そんな大城監督のハンドボール観が形となって表れたのが、2018年12月末の日本選手権でした。準決勝の大阪体育大学戦、決勝の北國銀行と思い描いた通りのゲームプランで勝ち、日本一になりました。序盤は1対1で強く攻め、セットOFが停滞しそうな時間帯も金茶榮のステップシュートでしのぎました。勝負どころでは川村杏奈と角南果帆のしつこい2対2で相手を翻弄。走って勝ちたい相手を「セットOF勝負」に持ち込み、会心の勝利でした。

想像を超える試合をする一方で、日本選手権を制した年にプレーオフ進出を逃すなど、やや波が大きいチーム作りも大城監督の特徴でした。たまに120点の試合をするけど、平気で50点の試合もやってしまう。「そういう作り方をしていますから」と、大城監督も言っていました。個人もチームも最大値を大きくしたい。そのためにはリスクもやむなし、といったところでしょうか。堅実に勝てるチーム作りが多い日本の女子では、珍しい存在でした。(下に記事が続きます)

2024年から立教大学男子を指導

タイムアウトで指示を出す大城ヘッドコーチ。選手の成長を第一に考えている
大城ヘッドはキャプテンの大久保光将に「キャプテンの言動がチームを左右する」と伝えた

2023年3月のプレーオフファイナルを最後に、大城監督はソニーの監督を退きました。1年間のブランクののち、2024年4月から立教大学男子ハンドボール部のヘッドコーチに就任しました。中川愼一監督もいますが、チーム作りや采配など、かなりの部分を任されています。「4月に来たばかりなので、大きな部分は変えていません。1部の大学と比べてサイズがない分、リバウンドやバックチェック(戻り)を徹底しよう。まじめに、がむしゃらに、DFを頑張ろう。今年の4年生が『インカレでベスト8にチャレンジしたい』と言うのなら、そのために何をしなきゃいけないか。そういった話をしています」。
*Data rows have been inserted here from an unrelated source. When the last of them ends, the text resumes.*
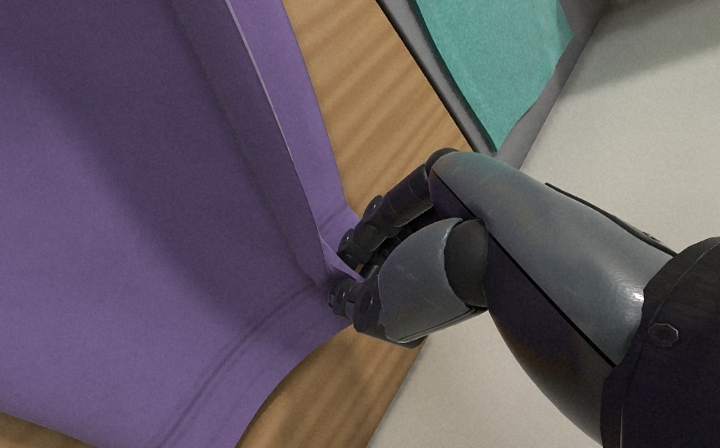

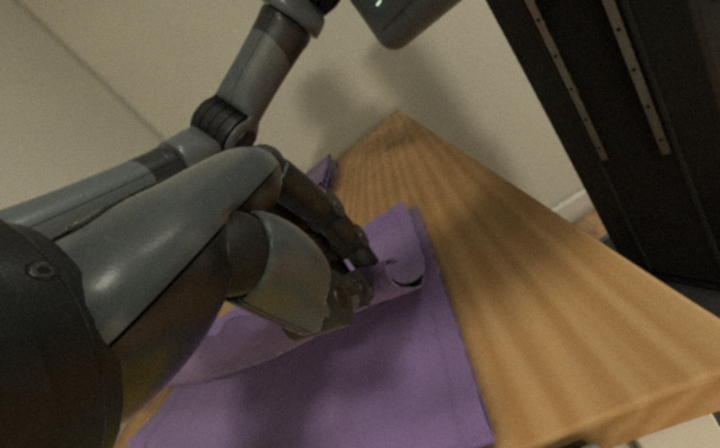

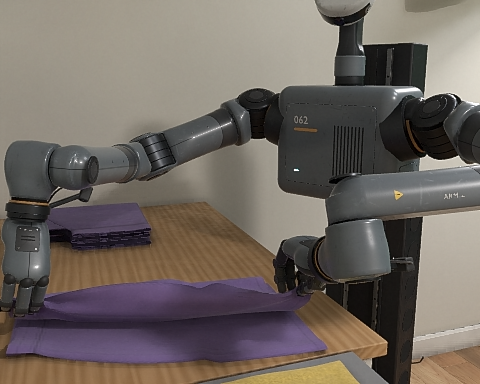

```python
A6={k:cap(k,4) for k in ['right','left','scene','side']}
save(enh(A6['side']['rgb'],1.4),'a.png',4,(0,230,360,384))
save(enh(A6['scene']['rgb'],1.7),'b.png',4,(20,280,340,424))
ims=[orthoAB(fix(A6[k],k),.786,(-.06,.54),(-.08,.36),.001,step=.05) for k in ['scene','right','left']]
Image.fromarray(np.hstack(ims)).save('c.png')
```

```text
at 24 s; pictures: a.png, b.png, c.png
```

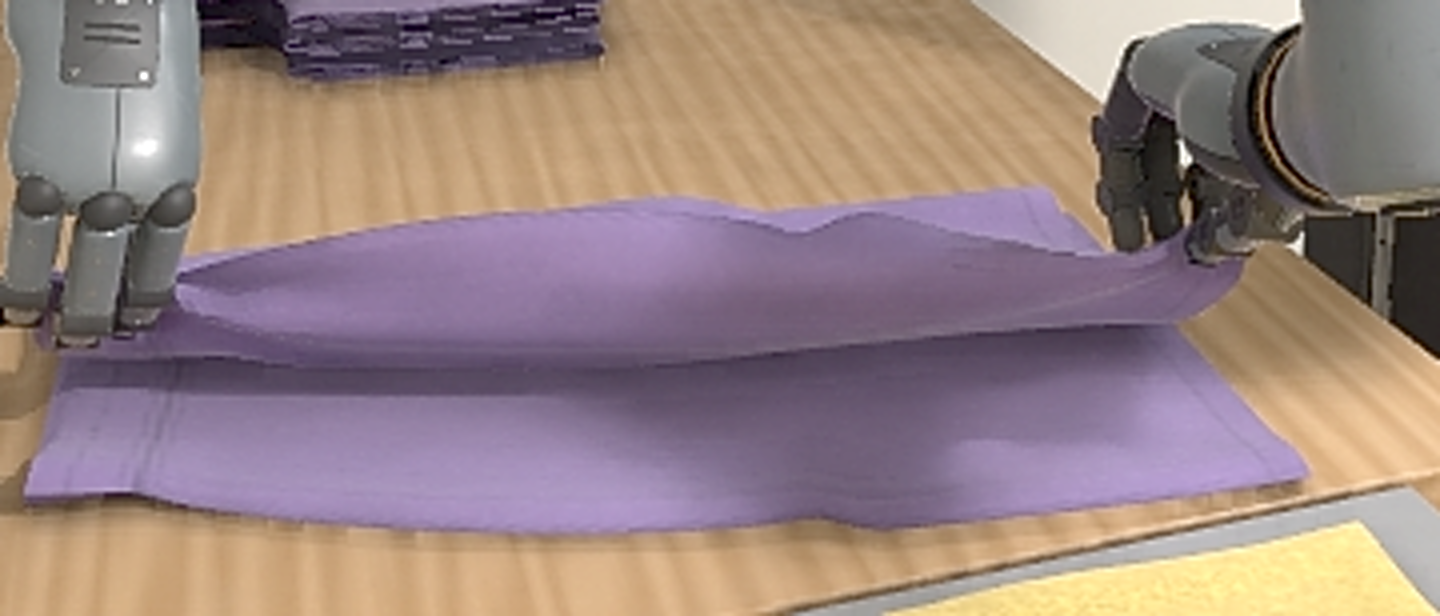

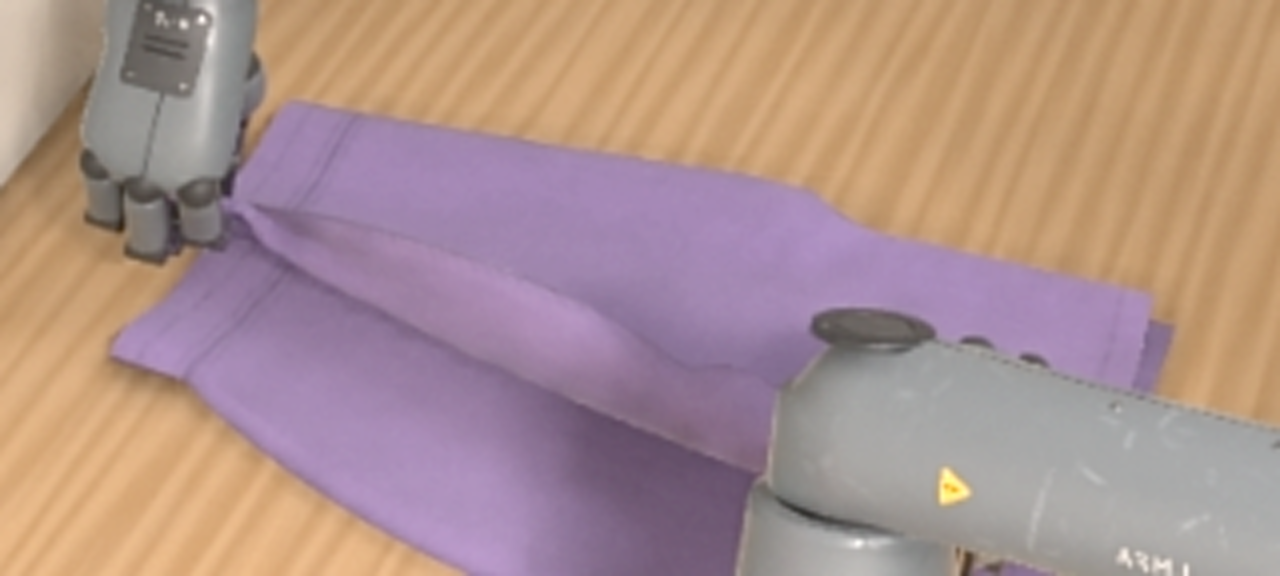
立教大のハンドボール部は「自主、自律」が伝統です。ただこれまでは自由度があるがゆえに、個人プレーに走る選手もいました。大城ヘッドコーチは「自由と好き勝手は違う。チームとして立ち戻る場所をDFにしたい」と言います。DFでハードワークする共通認識を土台に、個人のプラスアルファを求めています。春のリーグ戦では「多くの選手に『俺がチームを変えてやる』と思ってほしい」と願い、メンバーを固定せずに戦ってきました。(下に記事が続きます)

まずは1部昇格を目指して

現場に携われなかった1年間があるから、立教大学には恩義を感じているという
現場に携われなかった1年間があるから、立教大学には恩義を感じているという

大城ヘッドに、以前語っていた夢について聞いてみました。「将来、指導者の育成をしたい夢は変わっていません。日本の指導は、最初から指導者のオリジナリティになっているから、ベースがバラバラなんですよね。ヨーロッパのように共通したベースを確立した上で、指導者のプラスアルファを乗せていく形を作れたら、色んな選手と短時間で合わせられます。これからは大学の教育研究コーディネーターをやりながら博士課程にも行って、指導について学ぶ予定です」。40歳、夢の途中。熱い語り口も、クロアチアで出会った頃のままです。

「自分の夢もありますけど、まずは立教大学のために、できる限りのことをやりたいです」。立教大は5月12日終了時点で、関東学連2部で7勝0敗と首位を走っています。6月の入替戦出場、さらには1部昇格が当面の目標になります。

大城 章(おおしろ・あきら)1983年6月7日生まれ、沖縄県浦添市出身。宮城小学校4年からハンドボールを始め、神森中学校-那覇西高校-早稲田大学でプレー。大学4年ではキャプテンを務めた。大学卒業後に約2年間スペインに留学。帰国後は味の素ナショナルトレーニングセンターに勤務しながら早稲田大学男子のコーチを務め、2013年のインカレでは大学日本一に輝いた。2016年から日本リーグ女子のソニーセミコンダクタマニュファクチャリングの監督に就任。2018年の日本選手権では、チームを優勝に導いた。2023年3月のプレーオフファイナルを最後に、ソニーの監督を退任。2024年4月から立教大学男子のヘッドコーチに就任した。